Le Tchad devient le 17e État d'Afrique noire placé sous régime militaire. Tenant des propos prophétiques, Ngarta Tombalbaye, assassiné par les putschistes, avait, dix jours plus tôt, accusé l'armée d'être « un État dans l'État ». Sous prétexte de participer à des manœuvres, deux unités, venues l'une de Bokoro, l'autre d'Am Timan, convergent sur N'Djamena, où elles assurent le contrôle de tous les points stratégiques de la capitale.

Répression

Le chef de l'État s'était engagé dans des voies qui soulevaient la réprobation de la population et qui contribuaient à l'isoler de ses compatriotes : révolution culturelle et campagne en faveur de l'authenticité tchadienne, élimination de tous ceux dont la compétence risquait de faire d'éventuels rivaux, épreuve de force avec l'armée, incapacité à triompher de la rébellion.

Hanté par la crainte des complots, N. Tombalbaye était tombé sous l'emprise de certains conseillers qui l'incitaient à recourir à des pratiques magiques, et lui suggéraient d'imposer le retour aux vieux rites animistes traditionnels du yondo.

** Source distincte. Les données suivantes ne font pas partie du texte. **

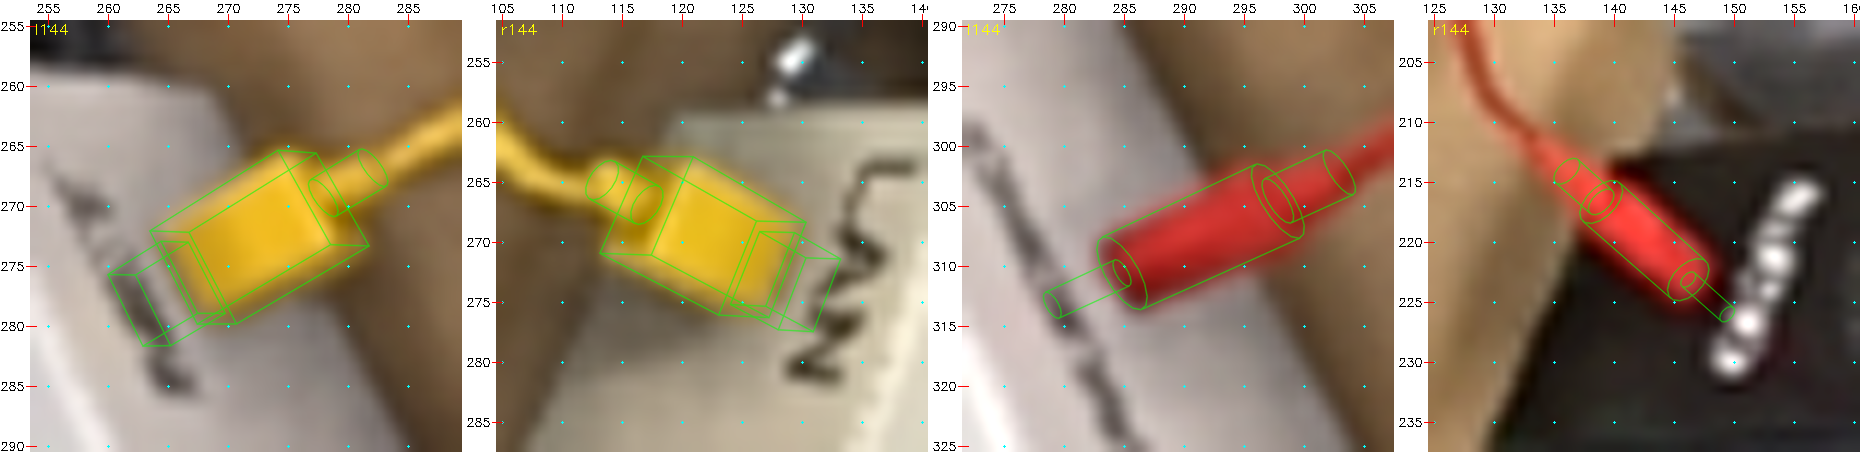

Rencontrant de sérieuses résistances en pays Sara (la christianisation y est importante), le chef de l'État n'avait pas hésité à faire exécuter de nombreux adversaires du yondo. Il avait rebaptisé les principales villes du pays et voulait contraindre l'ensemble des Tchadiens à renoncer aux prénoms chrétiens – imitant ainsi la politique des présidents Mobutu Sese Seko (Zaïre) et Ghansimgbe Eyadema (Togo).

Exil

Pour éviter la prison, la plupart des cadres du parti avaient pris le chemin de l'exil. Parmi eux le Dr Abba-Siddick, leader du Front de libération nationale du Tchad (Frolinat), dont le siège est à Alger, ou Toura Gaba, ancien président de l'Assemblée, leader du Mouvement démocratique de rénovation tchadienne (MDRT), depuis l'assassinat (jamais éclairci) du Dr Outel Bono, le 26 août 1973 à Paris. Des jeunes universitaires refusaient de regagner leur pays ; de proches collaborateurs de l'ancien président, comme le ministre Antoine Bangui, étaient arbitrairement arrêtés. Les épurations se succédaient et provoquaient des coupes sombres dans les rangs de l'élite tchadienne.

Tous les officiers généraux avaient, à un moment ou à un autre, été soupçonnés de conspiration et avaient, à tour de rôle, été éloignés de la capitale. En 1974, le général Jacques Doumro avait été renvoyé dans son village, et le général Odingar, ancien chef de cabinet militaire du président, qui faisait fonction de chef d'état-major depuis l'arrestation de son collègue Malloum, le 24 juin 1973, n'avait jamais été investi officiellement.

L'incapacité de Ngarta Tombalbaye à triompher de la rébellion du Frolinat, qui régnait en maîtresse dans le nord du pays, à contribué à hâter sa perte. Non seulement les partisans du Dr Abba-Siddick contrôlaient une grande partie du Borkou, de l'Ennedi et du Tibesti, mais il semble qu'en échange d'une promesse du président libyen Khadafi de cesser toute aide à la rébellion, Ngarta Tombalbaye ait cédé une partie du territoire national, renonçant secrètement aux clauses de l'accord conclu avant la Seconde Guerre mondiale entre Mussolini et Laval, et étendant le territoire tchadien vers le nord au détriment de la Libye. Actuellement, de petites agglomérations, comme Aouzou, sont occupées par les militaires libyens, sans que les nouveaux dirigeants tchadiens aient pu obtenir leur retrait.

Otages

En mars 1974, les rebelles Toubbous d'Hissene Habre, un groupe indépendant du Frolinat, enlevaient deux ressortissants français, Mme Claustre, archéologue et femme d'un haut fonctionnaire de la Coopération, et Marc Combe, coopérant technique. Soucieux de ménager N. Tombalbaye, Paris refusait de céder aux exigences jugées excessives d'Hissene Habre et chargeait le commandant Pierre Galopin, en poste à N'Djamena, de négocier le sort des otages. Mais ce dernier, prisonnier à son tour des rebelles en septembre 1974, est assassiné le 4 avril 1975. Il faut attendre la chute du dictateur tchadien pour que Marc Combe réussisse une évasion spectaculaire à travers le Fezzan, pour atteindre l'oasis de Koufra, après avoir subi quatorze mois de captivité. Le ministère français de la Coopération poursuit inlassablement d'épineuses négociations pour obtenir la remise en liberté de Mme Claustre.